XLIII

A media tarde, Louis salió de la comisaría, atontado y aliviado. Dejaba a Loisel el cometido de acabar la historia. Él, por su parte, tenía un asunto pendiente.

El Podadera rastrillaba las avenidas del lado norte del cementerio. Se paralizó al ver llegar a Louis.

—Ya sabía yo que volverías a aparecer. Te habrás enterado de que han detenido al asesino, ¿verdad?

El Podadera dio golpecitos inútiles en la tierra con el rastrillo.

—Y entonces tú creíste que ya podías salir, ¿no? ¿Que te dejaría en paz? Pero ¿y la violación? ¿La has olvidado?

El Podadera crispó las manos en el mango.

—Yo no tengo nada que ver —espetó—. Si el patrón ha dicho que yo participé, ha mentido. No hay pruebas. Nadie va a creer la palabra de un asesino.

—Estabas allí —le asestó Louis—. Con Rousselet y un amigo a quien habías reclutado. Merlin os había pagado.

—¡Yo no la toqué!

—Porque no tuviste tiempo. Tú estaba encima de ella cuando Clément Vauquer te empapó. No te esfuerces, Merlin, no ha dicho nada, pero hay un testigo. Clairmont os observaba con los gemelos desde su taller.

—Viejo cerdo —gruño Thévenin.

—¿Y tú? ¿Acaso vales más que él?

El Podadera echó una mirada de odio a Louis.

—Te voy a decir, Podadera, lo que vales. No vales una mierda, y me resultaría muy fácil meterte en chirona. Pero Nicole Verdot ha muerto, y no se puede hacer nada para aliviarla. Por otra parte, también vales otra cosa. Vales el tapete que te dejó tu madre. Y por él, sólo por él, te dejaré en paz, sólo por la esperanza de tu madre. Tienes suerte de que te protegiera.

El Podadera se mordió el labio.

—Y te dejo esa puta botella de Sancerre que he llevado a todas partes, día tras día, durante tu huida. Cuando la bebas, piensa en esa Nicole y arréglatelas para arrepentirte.

Louis dejó la botella a los pies del Podadera y se alejó por la avenida central.

Esa noche, Louis fue a cenar al caserón cochambroso. Cuando entró en el refectorio, encontró la sala vacía y a oscuras, y a través de las contraventanas cerradas vio a Marc y Lucien sentados en la hierba rala de la roza.

—¿Dónde está el muñeco de Marthe? —preguntó al reunirse con ellos—. ¿Ha volado hacia la luz?

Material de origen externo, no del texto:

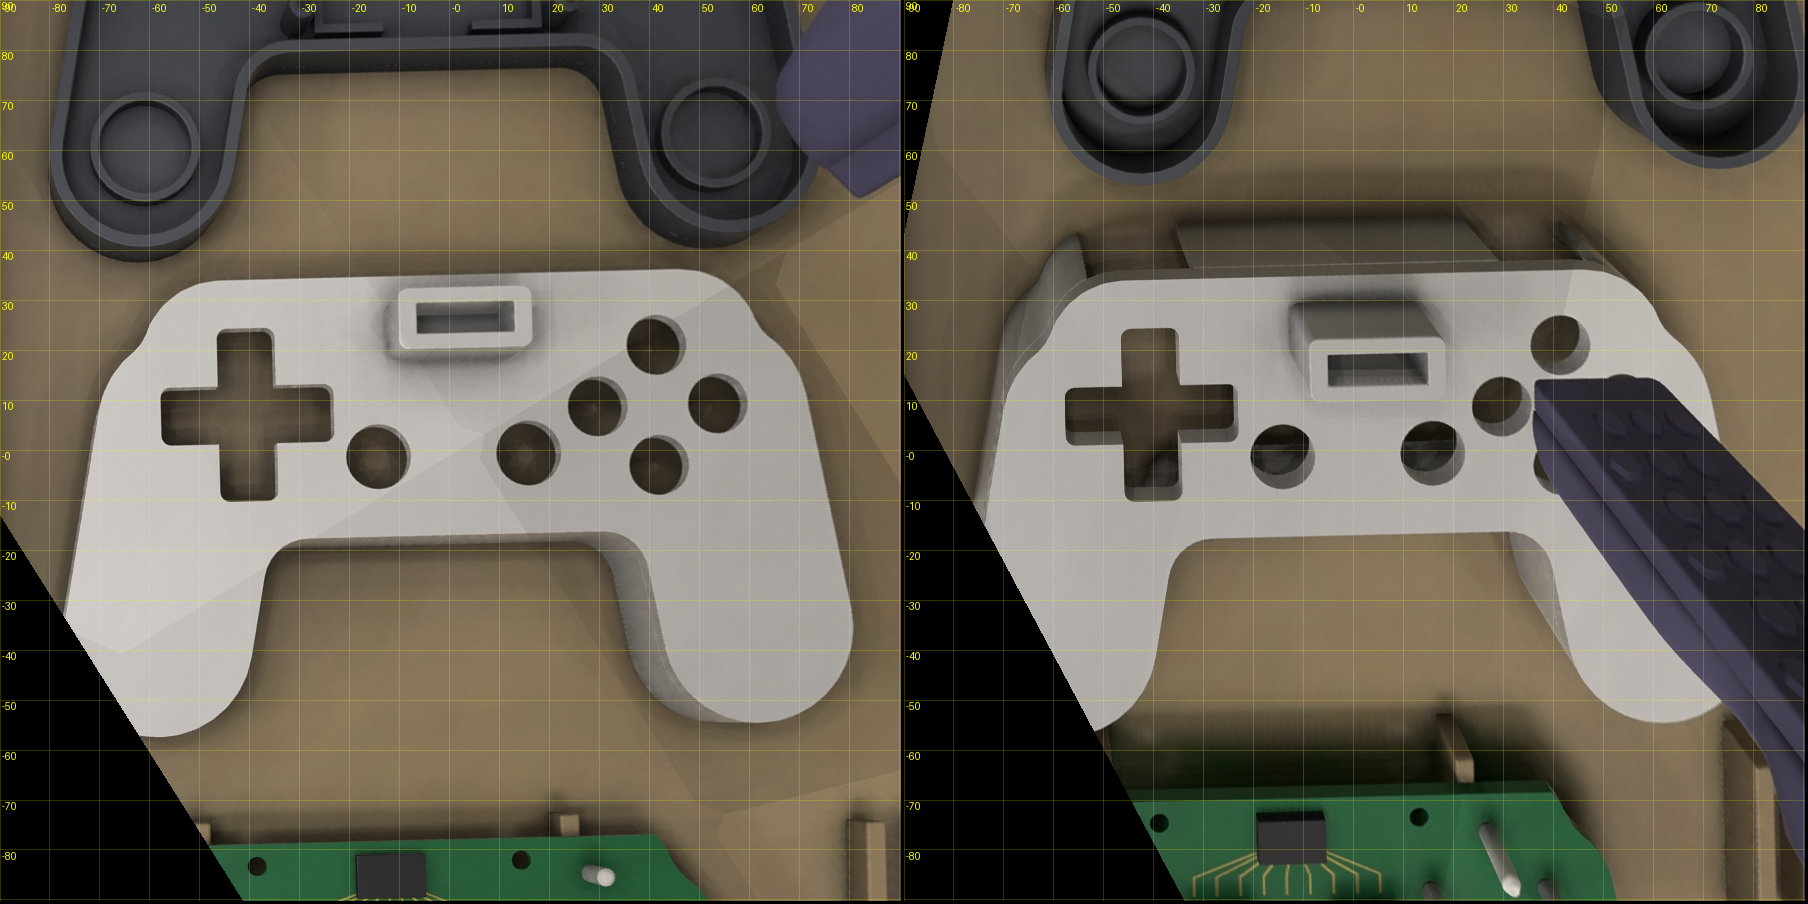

—Pues no —dijo Marc—. Clément no ha salido. Le he propuesto ir a dar una vuelta, pero me ha explicado pausadamente que prefería en cuanto a él ir personalmente a pegar pedruscos al sótano.

—Vaya —dijo Louis—. Habrá que incitarlo poco a poco a que salga.

—Sí, poco a poco. Tenemos todo el tiempo del mundo.

—¿No habéis vuelto a abrir las contraventanas?

Lucien se volvió hacia el caserón.

—Anda —dijo—, a nadie se le ha ocurrido.

Marc se levantó y corrió hacia la casa. Abrió por completo las tres ventanas del refectorio y empujó los postigos. Abrió el cerrojo de la barra que trababa los del cuarto donde dormía Clément y dejó el calor entrar a raudales en la habitación.

—¡Ya está! —gritó a Louis asomándose a la ventana—. ¿Has visto?

—¡Perfecto!

—Vale, pues ahora vuelvo a cerrar o nos vamos a asar en esta casa.

—¿Qué le pasa? —dijo Louis.

Lucien alzó la mano.

—No lleves la contraria al salvador —dijo con voz grave—. Él quería un epílogo amoroso, y lo único que tiene es un montón de ropa por planchar.

Louis se apoyó en el ailanto sacudiendo la cabeza. Lucien inspiró y hundió las manos en los bolsillos.

—Siempre es austero —murmuró— el regreso de los soldados al frente.